Symmetric power
From HandWiki
In mathematics, the n-th symmetric power of an object X is the quotient of the n-fold product [math]\displaystyle{ X^n:=X \times \cdots \times X }[/math] by the permutation action of the symmetric group [math]\displaystyle{ \mathfrak{S}_n }[/math]. More precisely, the notion exists at least in the following three areas:
- In linear algebra, the n-th symmetric power of a vector space V is the vector subspace of the symmetric algebra of V consisting of degree-n elements (here the product is a tensor product).

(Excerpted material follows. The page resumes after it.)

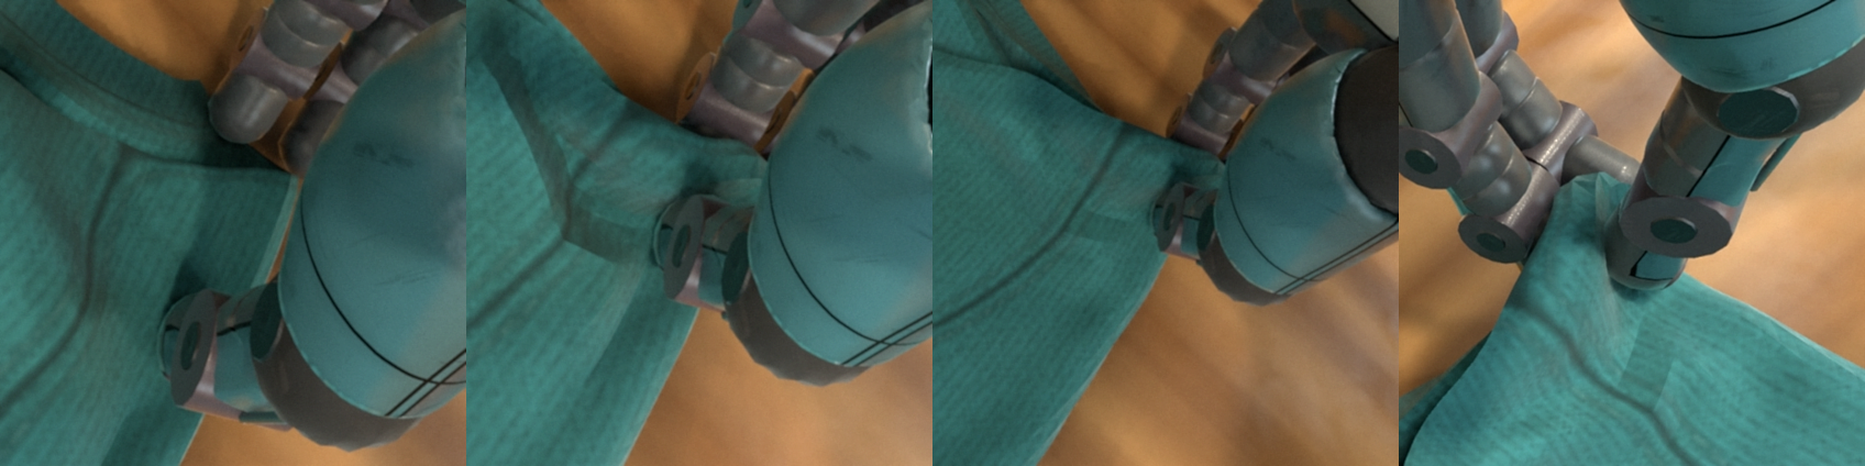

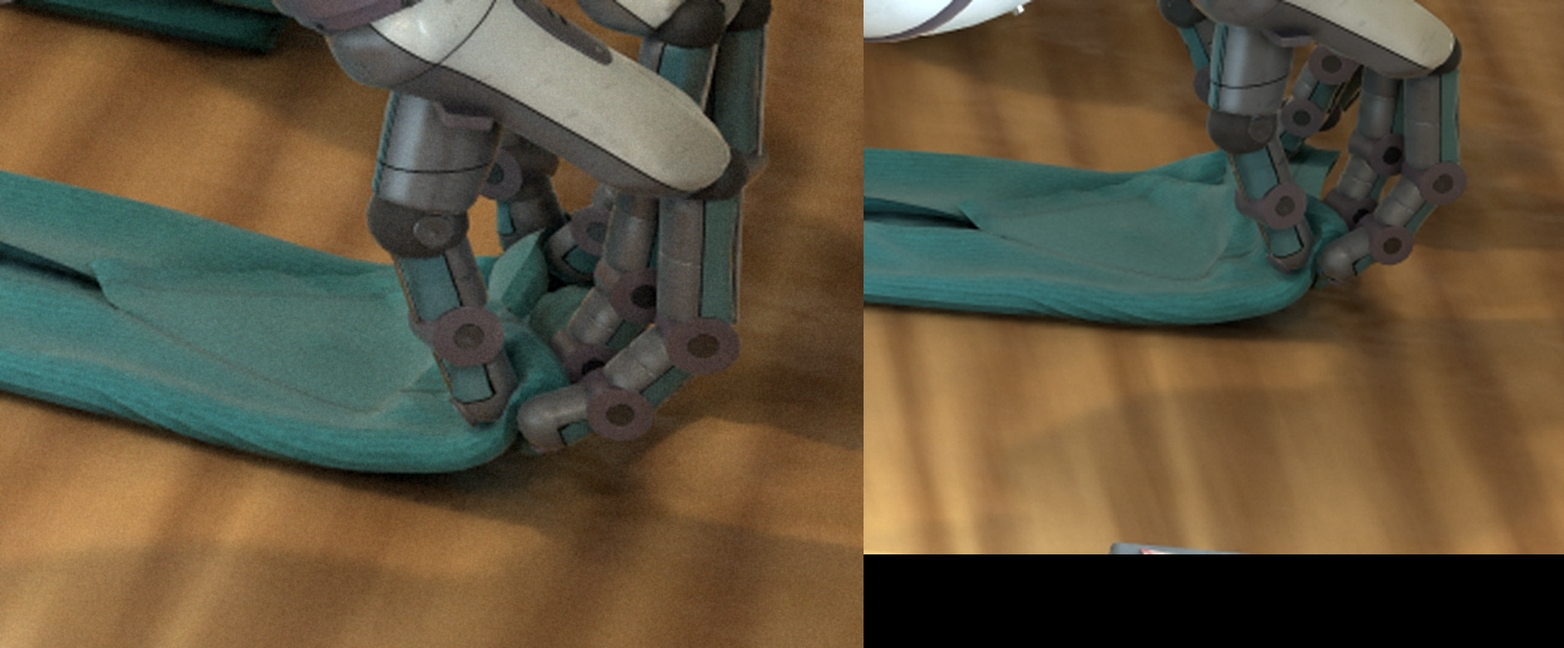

- In algebraic topology, the n-th symmetric power of a topological space X is the quotient space [math]\displaystyle{ X^n/\mathfrak{S}_n }[/math], as in the beginning of this article.

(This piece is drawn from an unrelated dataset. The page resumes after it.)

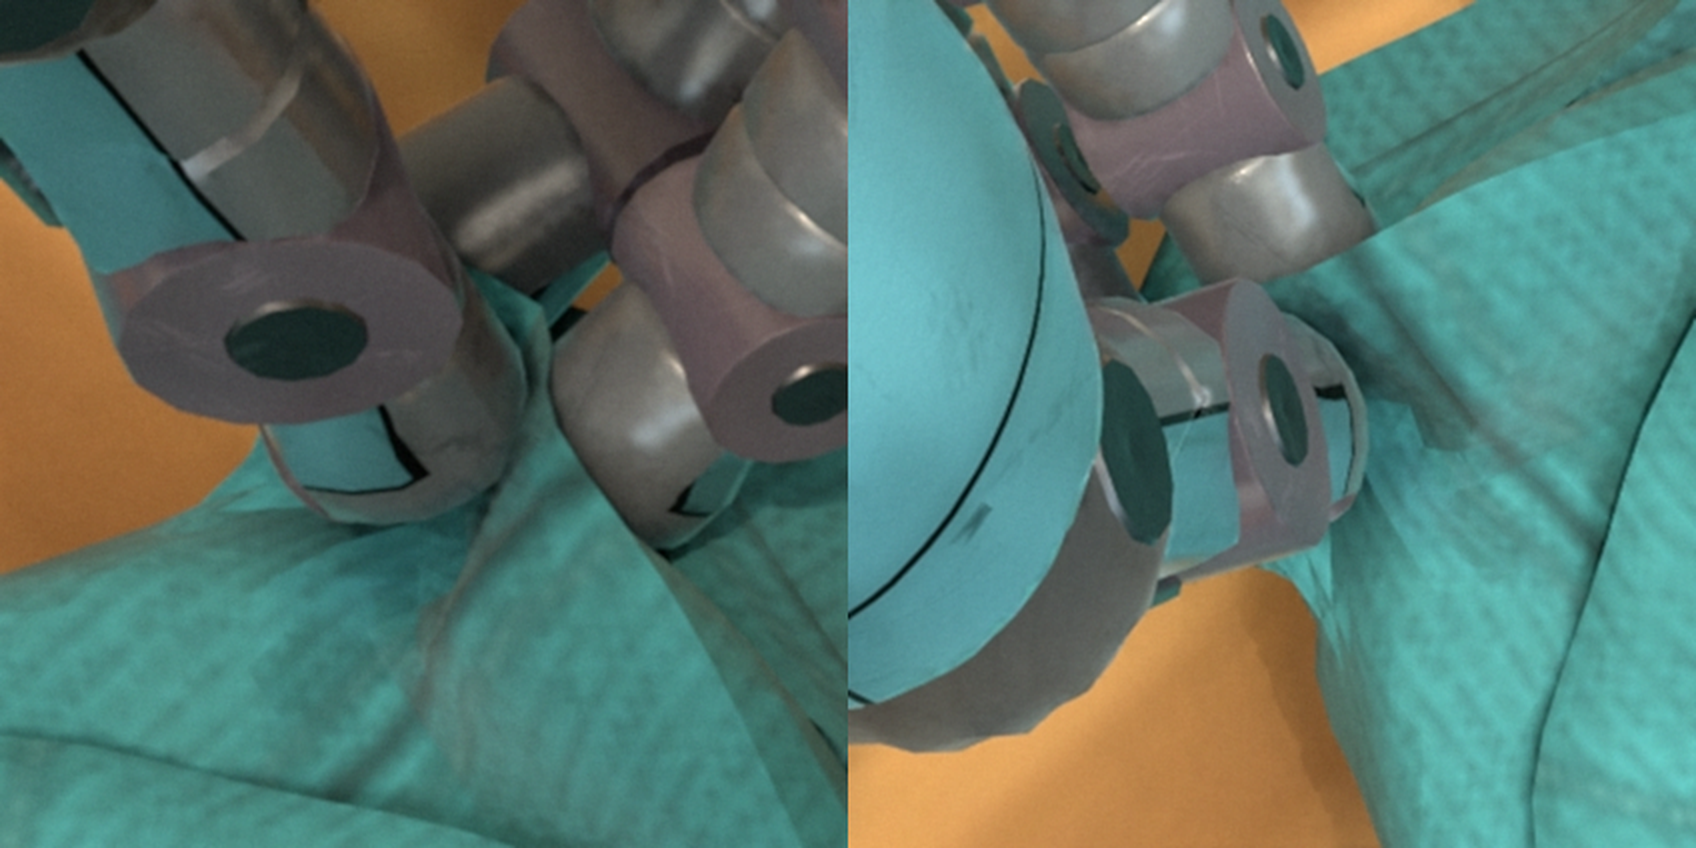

- In algebraic geometry, a symmetric power is defined in a way similar to that in algebraic topology. For example, if [math]\displaystyle{ X = \operatorname{Spec}(A) }[/math] is an affine variety, then the GIT quotient [math]\displaystyle{ \operatorname{Spec}((A \otimes_k \dots \otimes_k A)^{\mathfrak{S}_n}) }[/math] is the n-th symmetric power of X.
References
- Eisenbud, David; Harris, Joe, 3264 and All That: A Second Course in Algebraic Geometry, Cambridge University Press, ISBN 978-1-107-01708-5, https://books.google.com/books?id=au67CwAAQBAJ&pg=PR5
External links
- Hopkins, Michael J. (March 2018). "Symmetric powers of the sphere". http://www.math.harvard.edu/~lurie/ThursdayFall2017/Lecture13-Symmetric-power.pdf.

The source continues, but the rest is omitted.